Meals at this level of excellence, using ingredients of this quality, in a space so beautifully designed, are often structured in a traditionally French way, course by course, with each person getting her own plate. Or as a tasting menu. But Nari presents everything family-style, taking cues from Thai dining.
Choose your dishes as a group, and the food rolls along in a few waves, cluttering the center of the table each time. A swell of bright little bites at the beginning of dinner might include glossy, delicate betel leaves filled with trout roe and stone fruit, seasoned with fish-sauce caramel, or tiny spheres of fried headcheese curry, the threads of meat buoyant in a thick, gelatinous sauce.
Ma hor — fruit with a soft, sticky, candylike paste of peanuts, pork and shrimp — is one of many dishes at Nari with roots in Thai royal kitchens, or the kitchens of wealthy Thai families. The kitchen plays with that fruit base, skipping effortlessly from kiwi to pluots to oranges.
A surge of small dishes follows. I recommend the laab hed, a hot jumble of mushrooms, grainy with roasted rice powder and rich with the flavor of the grill, incandescent with lime and chile. And the coconut-rich seafood curry, roasted like custard inside a carefully folded banana leaf, which carries the fragrance of makrut lime.
But before you can look at the dessert menu (where the cool pandan parfait is waiting), your table is cleared for nam prik, rice and curries.
The game hen, stuffed with lemongrass, comes with a ruffle of roti, pliable and laminated, flaky at the edges, ideal for cleaning out the sauce at the bottom of the dish. And the eggplant curry, hidden under fried shallots, also has an abundance of texture — a vegetable cooked to its zenith — in various places crisp, chewy, sticky or slippery.

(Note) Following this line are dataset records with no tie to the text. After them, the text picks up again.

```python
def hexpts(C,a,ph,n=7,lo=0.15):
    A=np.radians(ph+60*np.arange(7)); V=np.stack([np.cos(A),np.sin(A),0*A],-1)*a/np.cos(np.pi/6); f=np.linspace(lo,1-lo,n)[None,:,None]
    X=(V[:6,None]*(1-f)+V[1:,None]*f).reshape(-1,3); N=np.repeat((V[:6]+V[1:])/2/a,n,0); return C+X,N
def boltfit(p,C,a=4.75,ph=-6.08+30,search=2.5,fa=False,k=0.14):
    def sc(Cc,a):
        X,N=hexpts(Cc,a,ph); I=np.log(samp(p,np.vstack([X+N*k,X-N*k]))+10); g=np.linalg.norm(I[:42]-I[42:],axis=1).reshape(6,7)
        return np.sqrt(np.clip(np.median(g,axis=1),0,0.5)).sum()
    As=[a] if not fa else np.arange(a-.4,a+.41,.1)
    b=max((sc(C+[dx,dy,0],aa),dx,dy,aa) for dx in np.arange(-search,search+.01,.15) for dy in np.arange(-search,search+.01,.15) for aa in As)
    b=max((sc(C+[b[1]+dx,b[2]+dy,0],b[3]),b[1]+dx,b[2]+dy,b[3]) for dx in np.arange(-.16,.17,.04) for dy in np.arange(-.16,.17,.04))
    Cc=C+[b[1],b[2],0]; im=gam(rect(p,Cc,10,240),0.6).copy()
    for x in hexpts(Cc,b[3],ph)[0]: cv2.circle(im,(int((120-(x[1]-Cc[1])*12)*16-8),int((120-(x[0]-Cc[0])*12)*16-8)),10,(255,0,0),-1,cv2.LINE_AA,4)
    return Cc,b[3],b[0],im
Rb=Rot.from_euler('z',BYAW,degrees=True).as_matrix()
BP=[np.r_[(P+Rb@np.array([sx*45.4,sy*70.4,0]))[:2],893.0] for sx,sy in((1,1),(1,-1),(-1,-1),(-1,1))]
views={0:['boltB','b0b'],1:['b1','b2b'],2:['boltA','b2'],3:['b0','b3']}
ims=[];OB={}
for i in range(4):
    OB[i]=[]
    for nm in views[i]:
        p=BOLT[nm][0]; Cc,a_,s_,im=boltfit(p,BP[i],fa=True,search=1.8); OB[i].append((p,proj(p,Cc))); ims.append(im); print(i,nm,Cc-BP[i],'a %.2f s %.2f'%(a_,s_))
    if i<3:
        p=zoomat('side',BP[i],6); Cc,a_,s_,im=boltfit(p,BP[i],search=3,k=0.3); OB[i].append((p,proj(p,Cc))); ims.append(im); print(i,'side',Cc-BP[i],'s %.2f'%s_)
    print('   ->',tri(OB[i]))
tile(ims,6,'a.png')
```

Nothing mandates that a family-style dinner can’t be this elegant and ambitious. But as a format, family-style is often undervalued in the United States, signaling quick home cooking rather than labor-intensive fine dining. Nari quietly challenges this.
Though you can’t help but notice the finesse and creativity of Ms. Techamuanvivit’s kitchen, that work won’t be emphasized by servers. Instead, diners pass food around the table, focusing on one another, relaxing into the space and its pleasures. Isn’t this what going out to dinner is about?
Nari is extraordinary, not only because it refuses to flatten Thai cuisine into a Eurocentric model, but because of what it offers us instead.